O velho Oeste
Jeff Bridges é imperial num filme que tem tudo de western moderno mas apenas prova como o género apenas pertence ao passado: Custe o que Custar.
Há ladrões de bancos, um xerife que os persegue, e um rancho hipotecado que precisa de ser salvo das garras dos latifundiários, e uma perseguição com tiros por planícies poeirentas. Mas, como às tantas diz um velhote que não tem mais nada que fazer a não ser jogar dominó no café, ladrões de bancos é coisa que hoje já não há; o xerife está à beira da reforma por velhice; o latifundiário que quer o rancho é um banco, daqueles que não tem problema em expropriar propriedades por falta de pagamento das hipotecas. E a perseguição com tiros? Em vez de cavalos, são carrinhas, camiões de caixa aberta e todo-o-terrenos, e em vez de pistolas são espingardas e metralhadoras.
Não é difícil perceber porque é que se olha para Custe o que Custar como um western moderno, mas o que torna o filme do britânico David Mackenzie mais do que apenas isso é a consciência desarmante que o atravessa de que, mesmo hoje que as planícies do Texas continuam poeirentas e as comunidades habitadas por um punhado de gente teimosa continuam espalhadas pelo território, o tempo já não volta atrás.
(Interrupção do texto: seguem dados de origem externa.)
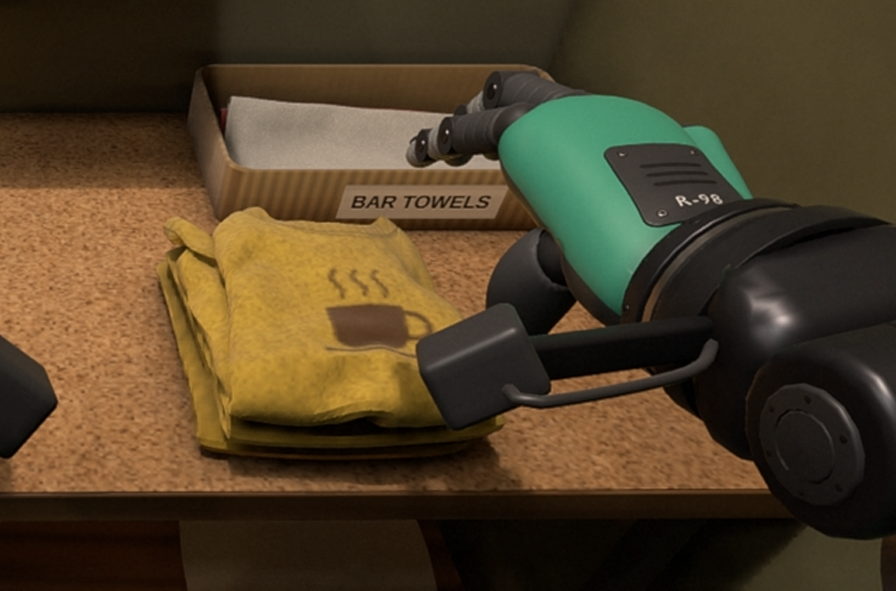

O que os irmãos Howard querem fazer, roubando pequenas quantias em bancos para “lavar” o dinheiro jogando em casinos e salvar no processo o rancho da família, é travar o ciclo da pobreza, da exploração do rancheiro pelo barão de gado que agora é o banqueiro: logo no espantoso primeiro plano do filme, um longo travelling silencioso que estabelece tudo o que se vai seguir sem palavras, há uma pichagem numa parede que diz “três comissões de serviço no Iraque mas para gente como nós não há resgate”. Se o velho western se construía sobre a esperança de um novo recomeço, sobre a capacidade e resiliência de indivíduos que desbravava território, hoje sobra apenas o desalento e a sobrevivência e o “cada um por si” num mundo onde os dados estão viciados à partida.
Custe o que Custar, então, joga com a iconografia toda do western para a desmontar como uma simples projecção, mais uma imagem do “sonho americano” que a realidade se encarrega brutalmente de desintegrar. Fá-lo apegando-se àquilo que de mais telúrico e permanente ela tem – a paisagem e os homens - mas sem se deixar iludir pela esmagadora grandeza de uma nem pela postura sólida dos outros, e, sobretudo, desfazendo-se por completo do maniqueísmo bem-contra-o-mal. Em seu lugar, apenas uma paleta de cambiantes queimados pelo sol e cobertos pela poeira, com um Jeff Bridges imperial no papel do velho ranger que já viu tudo, testemunha impotente do modo como os tempos mudaram e como o velho Oeste já desapareceu. E um encontro improvável mas certeiro entre a visão desencantada de um argumentista (Taylor Sheridan, já responsável pelo excelente Sicario de Denis Villeneuve) e o olhar exterior de um realizador de visita (o britânico David Mackenzie, que assina aqui, de muito longe, o seu melhor filme). Uma surpresa.